IKATAN KONTRAK pemerintah Indonesia dan pemerintah Jepang, terkait PT Inalum, akan berakhir lima tahun lagi (2013). Tapi, perusahaan pengolahan timah itu, yang juga mengoperasikan dua pembangkit listrik dengan kapasitas 603 MW, yaitu PLTA Sigura-gura dan Tangga, tidak otomatis jadi miilk Indonesia.
Direktur Umum dan SDM PT Inalum, Ir. H. Nasril Kamaruddin, MBA mengatakan hal itu kepada pers di Medan, belum lama ini. Nasril merasa perlu menjelaskan karena adanya anggapan di masyarakat, seolah-olah Inalum akan otomatis jadi milik negara.
Keberadaan perusahaan patungan Indonesia dan Jepang itu jadi sorotan karena Sumut dan daerah lainnya terus mengalami krisis energi listrik. Inalum adalah penghasil listrik yang cukup besar, namun hampir semuanya dipakai untuk keperluan sendiri. Sayangnya, dalam beberapa tahun terakhir, perusahaan itu selalu dinyatakan rugi.

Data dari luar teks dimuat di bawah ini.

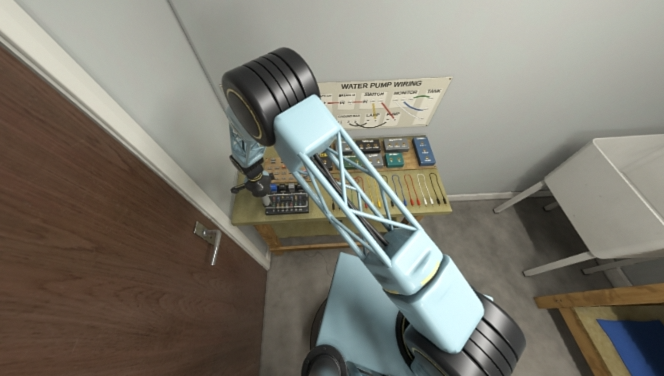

Inalum, selain mengoperasikan PLTA Sigura-gura dan Tangga atau disebut juga Asahan 2 dengan kapasitas desain 603 MW, juga memproduksi aluminium (ingot) dari pabrik di Kuala Tanjung, Kabupaten Batubara dengan kapasitas desain 225 ribu ton, walau produksi sudah mencapai 250 ribu ton per tahun.

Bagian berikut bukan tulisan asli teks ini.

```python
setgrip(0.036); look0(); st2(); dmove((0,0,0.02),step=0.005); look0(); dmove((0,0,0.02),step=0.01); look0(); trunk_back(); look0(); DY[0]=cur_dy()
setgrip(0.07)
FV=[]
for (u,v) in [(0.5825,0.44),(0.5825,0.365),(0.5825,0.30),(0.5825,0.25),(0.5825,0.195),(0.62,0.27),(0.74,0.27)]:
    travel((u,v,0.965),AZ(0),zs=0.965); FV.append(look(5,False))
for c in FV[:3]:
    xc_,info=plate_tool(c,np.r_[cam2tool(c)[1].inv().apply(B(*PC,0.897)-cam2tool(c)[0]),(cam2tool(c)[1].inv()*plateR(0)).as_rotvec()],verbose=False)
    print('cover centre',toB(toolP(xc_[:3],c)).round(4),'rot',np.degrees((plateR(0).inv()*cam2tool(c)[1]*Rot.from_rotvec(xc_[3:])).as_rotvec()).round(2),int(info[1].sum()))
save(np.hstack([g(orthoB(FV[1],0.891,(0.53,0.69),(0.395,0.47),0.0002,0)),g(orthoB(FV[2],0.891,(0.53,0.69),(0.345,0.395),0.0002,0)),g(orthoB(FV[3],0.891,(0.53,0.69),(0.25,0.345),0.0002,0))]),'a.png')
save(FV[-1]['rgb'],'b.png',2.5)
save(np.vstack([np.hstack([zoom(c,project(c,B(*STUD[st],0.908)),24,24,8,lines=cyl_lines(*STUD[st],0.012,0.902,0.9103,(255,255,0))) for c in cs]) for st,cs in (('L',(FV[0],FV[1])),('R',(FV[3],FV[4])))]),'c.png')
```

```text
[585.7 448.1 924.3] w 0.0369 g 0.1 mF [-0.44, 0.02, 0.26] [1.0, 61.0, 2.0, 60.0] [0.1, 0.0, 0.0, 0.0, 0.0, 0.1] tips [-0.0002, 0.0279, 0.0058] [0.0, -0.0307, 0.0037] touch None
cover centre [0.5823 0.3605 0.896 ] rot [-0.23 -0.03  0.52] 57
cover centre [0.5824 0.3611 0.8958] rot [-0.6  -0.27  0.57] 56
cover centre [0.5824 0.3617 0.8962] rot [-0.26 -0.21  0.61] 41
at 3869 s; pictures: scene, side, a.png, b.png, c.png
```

“Kapasitas produksi listrik yang besar itu memang telah menjadi sasaran banyak pihak termasuk pemerintah untuk menjawab krisis listrik yang terjadi dewasa ini,” kata sebuah sumber.
Akan tetapi, lanjut Nasril dalam suatu pernyataan tertulisnya, proyek PLTA Sigura-gura dan Tangga serta pabrik peleburan aluminium adalah proyek satu paket dalam lingkup Asahan Project.
“Energi listrik yang dihasilkan oleh kedua PLTA tersebut disalurkan untuk keperluan proses peleburan aluminium di Kuala Tanjung,” kata Nasril seperti dikutip oleh harian Wapada.
Dalam penjelasan lisannya ia menegaskan, boleh-boleh saja kalau ada yang ingin mengambil alih PLTA Asahan 2 setelah 2013 . Hal itu memang mungkin untuk dilakukan. Tapi jangan lupa, berdasarkan perjanjian induk,pemerintah punya kewajiban menyuplai tenaga listrik ke pabrik atau smelter timah di Kuala Tanjung.
Pengambilalihan Inalum oleh pemerintah, katanya, tentu menjadi harapan semua rakyat Indonesia. Tetapi untuk merealisasikannya harus sesuai perjanjian. Menurut Nasril, dana pemerintah yang ada di Inalum sudah cukup untuk keperluan menguasai perusahaan itu.
Selalu dikatakan merugi
Utang-utang perusahaan yang sahamnya 60 persen dimiliki Jepang dan 40 persen Indonesia secara bisnis pada tahun 2010 sudah bisa lunas dibayar, katanya. Akan tetapi, Nasril tidak bersedia menyebutkan berapa dana pemerintah maupun besarnya utang perusahaan tersebut.
Inalum bertahun-tahun secara bisnis tetap meraih keuntungan, tetapi selalu dikatakan rugi, karena pendapatan dalam dolar tetapi dibayar dengan mata uang yen sehingga terjadi perbedaan kurs.
Selama tahun fiskal 2007 Inalum kembali meraih keuntungan sebesar 124 juta dolar AS dan perusahaan juga telah membayar pajak sejak tahun fiskal 2006 sebesar Rp563 miliar, kata Nasril.